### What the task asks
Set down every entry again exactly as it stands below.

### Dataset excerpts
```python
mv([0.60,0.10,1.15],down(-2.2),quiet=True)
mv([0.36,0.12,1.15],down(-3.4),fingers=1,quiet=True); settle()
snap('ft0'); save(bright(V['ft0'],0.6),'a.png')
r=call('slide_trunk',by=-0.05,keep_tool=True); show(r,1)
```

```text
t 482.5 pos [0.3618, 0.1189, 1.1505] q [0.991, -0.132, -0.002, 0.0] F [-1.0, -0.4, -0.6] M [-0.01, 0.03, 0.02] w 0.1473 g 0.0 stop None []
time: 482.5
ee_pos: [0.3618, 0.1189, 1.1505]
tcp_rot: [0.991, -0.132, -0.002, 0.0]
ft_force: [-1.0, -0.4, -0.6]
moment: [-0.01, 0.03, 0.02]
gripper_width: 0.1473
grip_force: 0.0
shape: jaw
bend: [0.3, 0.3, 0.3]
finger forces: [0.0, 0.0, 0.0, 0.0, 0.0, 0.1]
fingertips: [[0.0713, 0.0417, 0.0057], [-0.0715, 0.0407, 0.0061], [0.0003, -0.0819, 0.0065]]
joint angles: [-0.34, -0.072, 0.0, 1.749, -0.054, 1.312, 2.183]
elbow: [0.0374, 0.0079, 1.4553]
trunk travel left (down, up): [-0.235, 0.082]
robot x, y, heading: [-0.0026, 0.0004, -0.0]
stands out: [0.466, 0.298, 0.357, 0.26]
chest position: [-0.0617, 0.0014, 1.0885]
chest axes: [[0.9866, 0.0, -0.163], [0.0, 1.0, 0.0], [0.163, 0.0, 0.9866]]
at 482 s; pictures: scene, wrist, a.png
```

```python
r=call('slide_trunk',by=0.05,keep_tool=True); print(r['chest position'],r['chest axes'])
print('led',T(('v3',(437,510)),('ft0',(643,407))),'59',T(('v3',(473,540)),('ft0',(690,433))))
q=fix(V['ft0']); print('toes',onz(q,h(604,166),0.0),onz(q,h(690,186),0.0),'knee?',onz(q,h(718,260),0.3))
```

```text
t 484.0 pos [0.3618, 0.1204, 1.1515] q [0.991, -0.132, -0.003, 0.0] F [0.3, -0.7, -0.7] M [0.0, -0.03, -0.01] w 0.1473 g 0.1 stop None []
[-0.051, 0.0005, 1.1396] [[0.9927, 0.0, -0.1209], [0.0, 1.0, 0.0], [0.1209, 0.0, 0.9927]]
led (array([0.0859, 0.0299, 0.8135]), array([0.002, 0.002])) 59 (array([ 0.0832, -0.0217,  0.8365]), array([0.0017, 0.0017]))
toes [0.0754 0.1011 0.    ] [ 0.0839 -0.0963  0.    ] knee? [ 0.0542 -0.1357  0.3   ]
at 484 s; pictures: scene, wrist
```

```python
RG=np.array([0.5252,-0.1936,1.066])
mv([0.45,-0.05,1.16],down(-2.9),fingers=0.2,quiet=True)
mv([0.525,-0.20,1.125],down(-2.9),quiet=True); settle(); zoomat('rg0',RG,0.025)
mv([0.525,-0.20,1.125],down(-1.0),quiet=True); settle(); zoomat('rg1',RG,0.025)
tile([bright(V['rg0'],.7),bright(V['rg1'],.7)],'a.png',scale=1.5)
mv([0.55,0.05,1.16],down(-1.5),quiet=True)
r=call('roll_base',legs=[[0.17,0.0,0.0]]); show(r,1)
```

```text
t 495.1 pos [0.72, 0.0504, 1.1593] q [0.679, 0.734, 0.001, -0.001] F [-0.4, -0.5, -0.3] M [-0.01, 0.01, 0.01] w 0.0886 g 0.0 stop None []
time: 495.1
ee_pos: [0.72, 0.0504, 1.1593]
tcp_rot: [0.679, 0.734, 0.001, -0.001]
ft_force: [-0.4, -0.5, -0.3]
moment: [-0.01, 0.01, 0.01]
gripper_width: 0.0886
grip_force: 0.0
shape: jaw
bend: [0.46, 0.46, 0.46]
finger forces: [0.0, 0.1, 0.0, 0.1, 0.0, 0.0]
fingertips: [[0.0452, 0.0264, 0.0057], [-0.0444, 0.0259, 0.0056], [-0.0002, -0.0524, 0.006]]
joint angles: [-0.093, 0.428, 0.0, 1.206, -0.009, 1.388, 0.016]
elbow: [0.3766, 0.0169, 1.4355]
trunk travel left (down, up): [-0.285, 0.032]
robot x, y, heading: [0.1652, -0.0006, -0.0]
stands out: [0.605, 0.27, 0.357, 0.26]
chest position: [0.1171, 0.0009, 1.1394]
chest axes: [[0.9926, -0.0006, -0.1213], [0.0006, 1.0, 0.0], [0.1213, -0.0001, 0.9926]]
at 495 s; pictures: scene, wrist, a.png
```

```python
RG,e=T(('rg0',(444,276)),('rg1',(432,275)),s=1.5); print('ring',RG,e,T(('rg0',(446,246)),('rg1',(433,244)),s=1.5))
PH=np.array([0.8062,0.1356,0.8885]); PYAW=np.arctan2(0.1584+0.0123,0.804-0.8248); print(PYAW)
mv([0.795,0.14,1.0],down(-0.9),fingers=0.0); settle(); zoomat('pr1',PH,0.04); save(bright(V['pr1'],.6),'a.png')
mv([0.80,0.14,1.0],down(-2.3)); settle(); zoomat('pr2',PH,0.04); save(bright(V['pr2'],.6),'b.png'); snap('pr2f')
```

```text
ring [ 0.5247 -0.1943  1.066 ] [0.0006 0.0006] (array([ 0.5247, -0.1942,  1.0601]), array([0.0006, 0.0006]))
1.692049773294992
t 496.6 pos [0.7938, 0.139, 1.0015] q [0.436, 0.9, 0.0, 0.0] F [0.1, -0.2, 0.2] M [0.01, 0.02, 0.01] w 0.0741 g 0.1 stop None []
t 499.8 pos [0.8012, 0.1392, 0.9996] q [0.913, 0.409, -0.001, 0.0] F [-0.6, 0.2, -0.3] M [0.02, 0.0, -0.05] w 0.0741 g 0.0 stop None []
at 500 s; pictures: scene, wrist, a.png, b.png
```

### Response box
```python
mv([0.60,0.10,1.15],down(-2.2),quiet=True)
mv([0.36,0.12,1.15],down(-3.4),fingers=1,quiet=True); settle()
snap('ft0'); save(bright(V['ft0'],0.6),'a.png')
r=call('slide_trunk',by=-0.05,keep_tool=True); show(r,1)
```

```text
t 482.5 pos [0.3618, 0.1189, 1.1505] q [0.991, -0.132, -0.002, 0.0] F [-1.0, -0.4, -0.6] M [-0.01, 0.03, 0.02] w 0.1473 g 0.0 stop None []
time: 482.5
ee_pos: [0.3618, 0.1189, 1.1505]
tcp_rot: [0.991, -0.132, -0.002, 0.0]
ft_force: [-1.0, -0.4, -0.6]
moment: [-0.01, 0.03, 0.02]
gripper_width: 0.1473
grip_force: 0.0
shape: jaw
bend: [0.3, 0.3, 0.3]
finger forces: [0.0, 0.0, 0.0, 0.0, 0.0, 0.1]
fingertips: [[0.0713, 0.0417, 0.0057], [-0.0715, 0.0407, 0.0061], [0.0003, -0.0819, 0.0065]]
joint angles: [-0.34, -0.072, 0.0, 1.749, -0.054, 1.312, 2.183]
elbow: [0.0374, 0.0079, 1.4553]
trunk travel left (down, up): [-0.235, 0.082]
robot x, y, heading: [-0.0026, 0.0004, -0.0]
stands out: [0.466, 0.298, 0.357, 0.26]
chest position: [-0.0617, 0.0014, 1.0885]
chest axes: [[0.9866, 0.0, -0.163], [0.0, 1.0, 0.0], [0.163, 0.0, 0.9866]]
at 482 s; pictures: scene, wrist, a.png
```

```python
r=call('slide_trunk',by=0.05,keep_tool=True); print(r['chest position'],r['chest axes'])
print('led',T(('v3',(437,510)),('ft0',(643,407))),'59',T(('v3',(473,540)),('ft0',(690,433))))
q=fix(V['ft0']); print('toes',onz(q,h(604,166),0.0),onz(q,h(690,186),0.0),'knee?',onz(q,h(718,260),0.3))
```

```text
t 484.0 pos [0.3618, 0.1204, 1.1515] q [0.991, -0.132, -0.003, 0.0] F [0.3, -0.7, -0.7] M [0.0, -0.03, -0.01] w 0.1473 g 0.1 stop None []
[-0.051, 0.0005, 1.1396] [[0.9927, 0.0, -0.1209], [0.0, 1.0, 0.0], [0.1209, 0.0, 0.9927]]
led (array([0.0859, 0.0299, 0.8135]), array([0.002, 0.002])) 59 (array([ 0.0832, -0.0217,  0.8365]), array([0.0017, 0.0017]))
toes [0.0754 0.1011 0.    ] [ 0.0839 -0.0963  0.    ] knee? [ 0.0542 -0.1357  0.3   ]
at 484 s; pictures: scene, wrist
```

```python
RG=np.array([0.5252,-0.1936,1.066])
mv([0.45,-0.05,1.16],down(-2.9),fingers=0.2,quiet=True)
mv([0.525,-0.20,1.125],down(-2.9),quiet=True); settle(); zoomat('rg0',RG,0.025)
mv([0.525,-0.20,1.125],down(-1.0),quiet=True); settle(); zoomat('rg1',RG,0.025)
tile([bright(V['rg0'],.7),bright(V['rg1'],.7)],'a.png',scale=1.5)
mv([0.55,0.05,1.16],down(-1.5),quiet=True)
r=call('roll_base',legs=[[0.17,0.0,0.0]]); show(r,1)
```

```text
t 495.1 pos [0.72, 0.0504, 1.1593] q [0.679, 0.734, 0.001, -0.001] F [-0.4, -0.5, -0.3] M [-0.01, 0.01, 0.01] w 0.0886 g 0.0 stop None []
time: 495.1
ee_pos: [0.72, 0.0504, 1.1593]
tcp_rot: [0.679, 0.734, 0.001, -0.001]
ft_force: [-0.4, -0.5, -0.3]
moment: [-0.01, 0.01, 0.01]
gripper_width: 0.0886
grip_force: 0.0
shape: jaw
bend: [0.46, 0.46, 0.46]
finger forces: [0.0, 0.1, 0.0, 0.1, 0.0, 0.0]
fingertips: [[0.0452, 0.0264, 0.0057], [-0.0444, 0.0259, 0.0056], [-0.0002, -0.0524, 0.006]]
joint angles: [-0.093, 0.428, 0.0, 1.206, -0.009, 1.388, 0.016]
elbow: [0.3766, 0.0169, 1.4355]
trunk travel left (down, up): [-0.285, 0.032]
robot x, y, heading: [0.1652, -0.0006, -0.0]
stands out: [0.605, 0.27, 0.357, 0.26]
chest position: [0.1171, 0.0009, 1.1394]
chest axes: [[0.9926, -0.0006, -0.1213], [0.0006, 1.0, 0.0], [0.1213, -0.0001, 0.9926]]
at 495 s; pictures: scene, wrist, a.png
```

```python
RG,e=T(('rg0',(444,276)),('rg1',(432,275)),s=1.5); print('ring',RG,e,T(('rg0',(446,246)),('rg1',(433,244)),s=1.5))
PH=np.array([0.8062,0.1356,0.8885]); PYAW=np.arctan2(0.1584+0.0123,0.804-0.8248); print(PYAW)
mv([0.795,0.14,1.0],down(-0.9),fingers=0.0); settle(); zoomat('pr1',PH,0.04); save(bright(V['pr1'],.6),'a.png')
mv([0.80,0.14,1.0],down(-2.3)); settle(); zoomat('pr2',PH,0.04); save(bright(V['pr2'],.6),'b.png'); snap('pr2f')
```

```text
ring [ 0.5247 -0.1943  1.066 ] [0.0006 0.0006] (array([ 0.5247, -0.1942,  1.0601]), array([0.0006, 0.0006]))
1.692049773294992
t 496.6 pos [0.7938, 0.139, 1.0015] q [0.436, 0.9, 0.0, 0.0] F [0.1, -0.2, 0.2] M [0.01, 0.02, 0.01] w 0.0741 g 0.1 stop None []
t 499.8 pos [0.8012, 0.1392, 0.9996] q [0.913, 0.409, -0.001, 0.0] F [-0.6, 0.2, -0.3] M [0.02, 0.0, -0.05] w 0.0741 g 0.0 stop None []
at 500 s; pictures: scene, wrist, a.png, b.png
```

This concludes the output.